TOKYO • The spreading coronavirus is showing the world what happens when Chinese consumers stay away. Shopping streets empty out, stores close and sellers of everything from sneakers to fancy handbags sound the alarms.
Across China, where the deadly outbreak emerged, shopping malls have been shuttered. In the cosmetics shops of Seoul, the glitzy department stores of Tokyo's Ginza district and the luxury boutiques of Paris, Chinese tourists are dwindling.
Taking the hit are companies ranging from US sportswear giant Nike to Japanese cosmetics maker Shiseido to British fashion brand Burberry. Exposure has come swiftly for the likes of Burberry, which generates 40 per cent of its sales from China's shoppers at home and abroad.
The trench-coat maker warned last Friday that the virus is wiping out as much as 80 per cent of sales at stores that remain open in China. More than one-third of its outlets there have been shuttered.
Shiseido said the outbreak cut China sales of four of its top brands by more than half during the Chinese New Year holidays.
Walt Disney said profit will shrink by US$135 million (S$187.6 million) if Shanghai Disneyland, which it shut as a precaution to limit the spread of the virus, remains closed for two months. The stakes are especially high for luxury goods companies like Burberry, LVMH and Kering, which have ridden a wave of Chinese demand.
Mass-market chains such as Starbucks and clothier Uniqlo have also pinned their hopes on the fast-growing market full of consumers eager to splash out on foreign brands.

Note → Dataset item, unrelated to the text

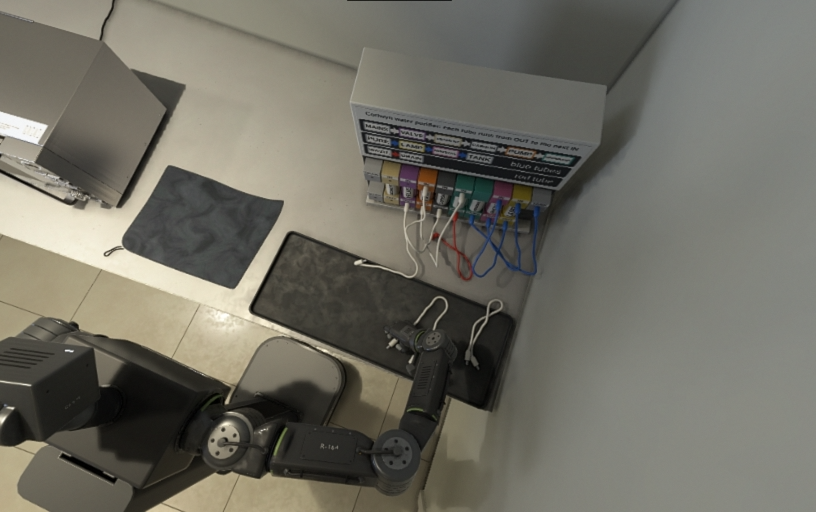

Making matters worse for retailers, the virus has coincided with the Chinese New Year - one of the biggest travel and shopping seasons for the Chinese. Last year, shoppers spent one trillion yuan (S$198.5 billion) in the week-long period.

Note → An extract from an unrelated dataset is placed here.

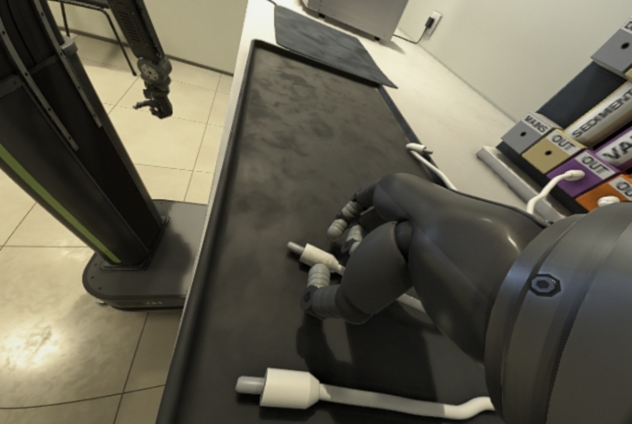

The luxury business also bounced back from previous illness outbreaks in China, including the severe acute respiratory syndrome virus in 2003. But its exposure to the country was much smaller then, and the government has responded more aggressively this time around, imposing quarantines around the virus epicentre of Wuhan and travel restrictions elsewhere.

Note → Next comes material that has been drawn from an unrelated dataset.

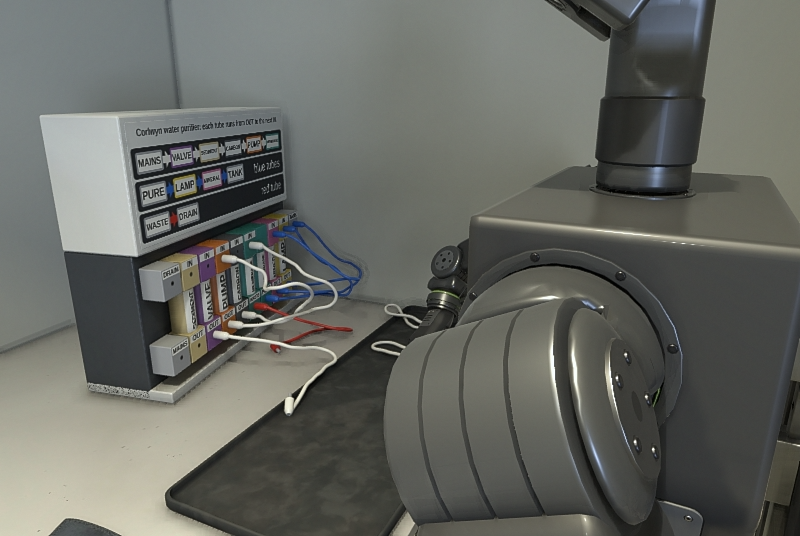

Even consumers who are free to move about are reluctant to venture forth and risk catching the virus. The suspension of package-tour sales is keeping many Chinese from making the overseas trips that have traditionally fuelled growth in luxury spending.
Some businesses are shutting their doors now rather than risk the bad publicity that a virus outbreak in a store would bring. Others have scaled back marketing in China.
Broad-based consumer-goods companies may be better insulated than luxury labels, as shoppers keep buying staples like shampoo and skin cream while eschewing splurges on leather handbags.
Investors shrugged off L'Oreal's warning of a short-term sales hit, focusing instead on its better-than-expected sales growth in the most recent quarter. Japanese personal-care and cosmetics maker Kao boosted output after seeing an uptick in demand for disinfectant and bathroom cleaner.
Home-bound consumers can also keep shopping online, which will "definitely help" counteract the negative impact of the virus outbreak, L'Oreal's chief executive Jean-Paul Agon said.